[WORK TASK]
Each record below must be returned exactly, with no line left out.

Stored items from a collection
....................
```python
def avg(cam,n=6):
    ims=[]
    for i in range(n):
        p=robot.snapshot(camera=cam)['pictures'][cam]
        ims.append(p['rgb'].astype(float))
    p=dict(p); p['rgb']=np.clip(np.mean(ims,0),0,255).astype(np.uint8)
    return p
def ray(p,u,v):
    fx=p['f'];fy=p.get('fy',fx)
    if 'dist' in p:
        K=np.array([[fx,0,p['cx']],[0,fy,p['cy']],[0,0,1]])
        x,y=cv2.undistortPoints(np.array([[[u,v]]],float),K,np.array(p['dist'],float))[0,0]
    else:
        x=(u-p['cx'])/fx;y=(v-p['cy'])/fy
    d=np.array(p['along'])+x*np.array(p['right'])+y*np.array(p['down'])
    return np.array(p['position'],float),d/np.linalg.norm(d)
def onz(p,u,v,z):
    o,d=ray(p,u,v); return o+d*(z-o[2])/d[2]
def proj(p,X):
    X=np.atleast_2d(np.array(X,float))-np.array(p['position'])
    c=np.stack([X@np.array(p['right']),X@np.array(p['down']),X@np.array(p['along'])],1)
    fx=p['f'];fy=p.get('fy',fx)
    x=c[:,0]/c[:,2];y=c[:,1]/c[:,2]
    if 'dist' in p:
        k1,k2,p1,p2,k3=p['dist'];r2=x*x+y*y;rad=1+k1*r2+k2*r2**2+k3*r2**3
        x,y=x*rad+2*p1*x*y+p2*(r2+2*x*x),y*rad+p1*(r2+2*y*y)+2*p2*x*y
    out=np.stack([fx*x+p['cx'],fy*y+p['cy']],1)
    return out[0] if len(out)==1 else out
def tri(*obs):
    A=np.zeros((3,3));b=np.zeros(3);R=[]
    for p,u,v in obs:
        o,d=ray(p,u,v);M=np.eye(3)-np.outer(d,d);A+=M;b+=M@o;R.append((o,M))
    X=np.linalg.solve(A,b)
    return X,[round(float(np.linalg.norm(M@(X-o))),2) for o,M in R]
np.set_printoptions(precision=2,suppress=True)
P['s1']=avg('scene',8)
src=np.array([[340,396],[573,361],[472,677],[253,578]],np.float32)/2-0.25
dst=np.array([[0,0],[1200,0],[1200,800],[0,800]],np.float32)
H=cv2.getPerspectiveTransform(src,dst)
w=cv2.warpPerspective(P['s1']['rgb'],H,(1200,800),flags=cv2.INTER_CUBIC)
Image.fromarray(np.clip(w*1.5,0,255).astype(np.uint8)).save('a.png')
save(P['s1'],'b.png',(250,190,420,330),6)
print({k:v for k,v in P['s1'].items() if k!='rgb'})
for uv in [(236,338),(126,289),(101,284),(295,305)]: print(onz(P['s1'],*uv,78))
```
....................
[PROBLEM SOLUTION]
```python
def avg(cam,n=6):
    ims=[]
    for i in range(n):
        p=robot.snapshot(camera=cam)['pictures'][cam]
        ims.append(p['rgb'].astype(float))
    p=dict(p); p['rgb']=np.clip(np.mean(ims,0),0,255).astype(np.uint8)
    return p
def ray(p,u,v):
    fx=p['f'];fy=p.get('fy',fx)
    if 'dist' in p:
        K=np.array([[fx,0,p['cx']],[0,fy,p['cy']],[0,0,1]])
        x,y=cv2.undistortPoints(np.array([[[u,v]]],float),K,np.array(p['dist'],float))[0,0]
    else:
        x=(u-p['cx'])/fx;y=(v-p['cy'])/fy
    d=np.array(p['along'])+x*np.array(p['right'])+y*np.array(p['down'])
    return np.array(p['position'],float),d/np.linalg.norm(d)
def onz(p,u,v,z):
    o,d=ray(p,u,v); return o+d*(z-o[2])/d[2]
def proj(p,X):
    X=np.atleast_2d(np.array(X,float))-np.array(p['position'])
    c=np.stack([X@np.array(p['right']),X@np.array(p['down']),X@np.array(p['along'])],1)
    fx=p['f'];fy=p.get('fy',fx)
    x=c[:,0]/c[:,2];y=c[:,1]/c[:,2]
    if 'dist' in p:
        k1,k2,p1,p2,k3=p['dist'];r2=x*x+y*y;rad=1+k1*r2+k2*r2**2+k3*r2**3
        x,y=x*rad+2*p1*x*y+p2*(r2+2*x*x),y*rad+p1*(r2+2*y*y)+2*p2*x*y
    out=np.stack([fx*x+p['cx'],fy*y+p['cy']],1)
    return out[0] if len(out)==1 else out
def tri(*obs):
    A=np.zeros((3,3));b=np.zeros(3);R=[]
    for p,u,v in obs:
        o,d=ray(p,u,v);M=np.eye(3)-np.outer(d,d);A+=M;b+=M@o;R.append((o,M))
    X=np.linalg.solve(A,b)
    return X,[round(float(np.linalg.norm(M@(X-o))),2) for o,M in R]
np.set_printoptions(precision=2,suppress=True)
P['s1']=avg('scene',8)
src=np.array([[340,396],[573,361],[472,677],[253,578]],np.float32)/2-0.25
dst=np.array([[0,0],[1200,0],[1200,800],[0,800]],np.float32)
H=cv2.getPerspectiveTransform(src,dst)
w=cv2.warpPerspective(P['s1']['rgb'],H,(1200,800),flags=cv2.INTER_CUBIC)
Image.fromarray(np.clip(w*1.5,0,255).astype(np.uint8)).save('a.png')
save(P['s1'],'b.png',(250,190,420,330),6)
print({k:v for k,v in P['s1'].items() if k!='rgb'})
for uv in [(236,338),(126,289),(101,284),(295,305)]: print(onz(P['s1'],*uv,78))
```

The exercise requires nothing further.